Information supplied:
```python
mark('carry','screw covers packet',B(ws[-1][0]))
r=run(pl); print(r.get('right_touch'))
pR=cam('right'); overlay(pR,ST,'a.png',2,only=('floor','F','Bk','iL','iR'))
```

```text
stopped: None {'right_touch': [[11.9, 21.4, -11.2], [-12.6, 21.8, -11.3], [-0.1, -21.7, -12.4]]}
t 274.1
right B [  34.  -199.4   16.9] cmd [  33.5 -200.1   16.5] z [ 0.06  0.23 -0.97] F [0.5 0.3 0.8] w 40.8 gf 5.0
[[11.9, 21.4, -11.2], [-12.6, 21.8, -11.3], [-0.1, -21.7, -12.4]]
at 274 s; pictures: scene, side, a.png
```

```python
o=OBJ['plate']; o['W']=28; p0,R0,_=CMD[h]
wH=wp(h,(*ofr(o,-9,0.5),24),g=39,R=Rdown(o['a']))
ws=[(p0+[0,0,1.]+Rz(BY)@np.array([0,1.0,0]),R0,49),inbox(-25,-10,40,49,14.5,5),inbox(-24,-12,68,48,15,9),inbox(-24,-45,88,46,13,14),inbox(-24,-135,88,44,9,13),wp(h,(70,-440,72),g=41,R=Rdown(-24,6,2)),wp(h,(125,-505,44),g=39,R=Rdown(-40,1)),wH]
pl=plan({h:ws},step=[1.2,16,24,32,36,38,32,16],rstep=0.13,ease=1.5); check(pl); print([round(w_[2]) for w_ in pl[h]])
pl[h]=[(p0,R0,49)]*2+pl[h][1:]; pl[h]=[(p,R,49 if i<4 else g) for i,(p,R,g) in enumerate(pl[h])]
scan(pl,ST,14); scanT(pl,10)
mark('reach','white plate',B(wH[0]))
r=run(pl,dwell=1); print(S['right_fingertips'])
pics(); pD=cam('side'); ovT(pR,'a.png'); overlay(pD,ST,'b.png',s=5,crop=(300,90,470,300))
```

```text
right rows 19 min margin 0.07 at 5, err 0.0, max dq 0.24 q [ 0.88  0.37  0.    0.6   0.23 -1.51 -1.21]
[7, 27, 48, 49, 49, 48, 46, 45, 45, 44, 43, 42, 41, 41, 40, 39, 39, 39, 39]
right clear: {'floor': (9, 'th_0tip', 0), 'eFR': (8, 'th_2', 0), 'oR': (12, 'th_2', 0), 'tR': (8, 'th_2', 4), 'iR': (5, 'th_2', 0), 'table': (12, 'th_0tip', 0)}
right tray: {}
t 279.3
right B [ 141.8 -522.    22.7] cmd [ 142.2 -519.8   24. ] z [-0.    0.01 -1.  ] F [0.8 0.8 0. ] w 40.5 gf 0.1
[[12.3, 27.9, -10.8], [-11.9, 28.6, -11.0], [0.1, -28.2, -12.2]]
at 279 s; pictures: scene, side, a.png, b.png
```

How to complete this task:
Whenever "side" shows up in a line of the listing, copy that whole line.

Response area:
at 274 s; pictures: scene, side, a.png
pics(); pD=cam('side'); ovT(pR,'a.png'); overlay(pD,ST,'b.png',s=5,crop=(300,90,470,300))
at 279 s; pictures: scene, side, a.png, b.png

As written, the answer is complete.